Many thanks to David L O’Nan, Editor of Fevers of the Mind, for publishing my ekphrastic take on the above piece by my late friend, Rena Williams. The poem is my last Wolfpack contribution, which makes me a little sad, but a little relieved, also. I often go weeks between poems and months between the ones I consider to be exceptionally good, so choosing what to submit every month for my contribution was a little difficult. On the whole, though, I am proud of the variety and quality of the pieces I sent in during my membership in the pack. One reader already wrote to thank me for “For R.,” and Rena’s daughter loved it, which makes me feel particularly good about it.
In this poem, I tried to imagine the circumstances in which Rena might have worked–she usually worked while listening to music, often Baroque or early Mozart operas–and the way the forms in the painting evoke her experience of losing her son. Of course I can’t really know these things; I can only associate the forms with what occurs to me as likely to have been going through Rena’s head and heart while she worked on them. I tried to evoke the rich life in the artwork and what I see as its hopeful spirituality, with a delicacy that honors Rena and her son, rather than obtruding my own reactions.
I would be honored if you took a look at this poem. And while you are there, take a look around at some of the many other offerings from the indefatigable editor.
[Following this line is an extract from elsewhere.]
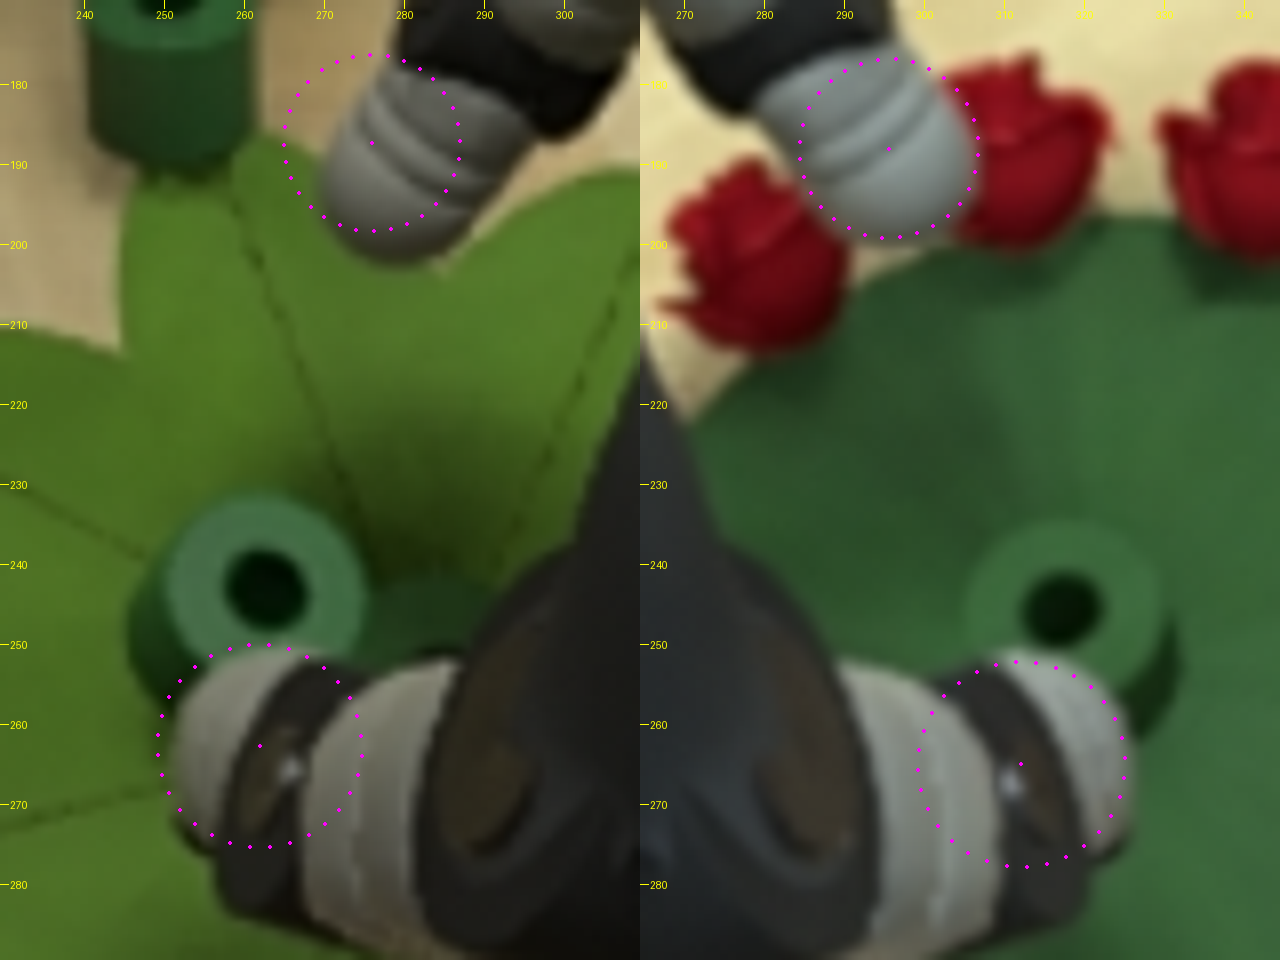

You’re sure to find something enriching, and goodness knows, we all need that, especially in these troubled times.
I was delighted yesterday to get the news that Door Is A Jar has accepted two of my poems for their December issue! The first one I wrote, “The Hand That Sank Lower Than a Foot,” is based on my experience after breaking my wrist. Those high-tech casts are no doubt an improvement, and my wrist healed in only four weeks, but the sock under mine got wet a lot, causing my hand to become smelly and fungal, much like a foot. So an allegory about privilege was born.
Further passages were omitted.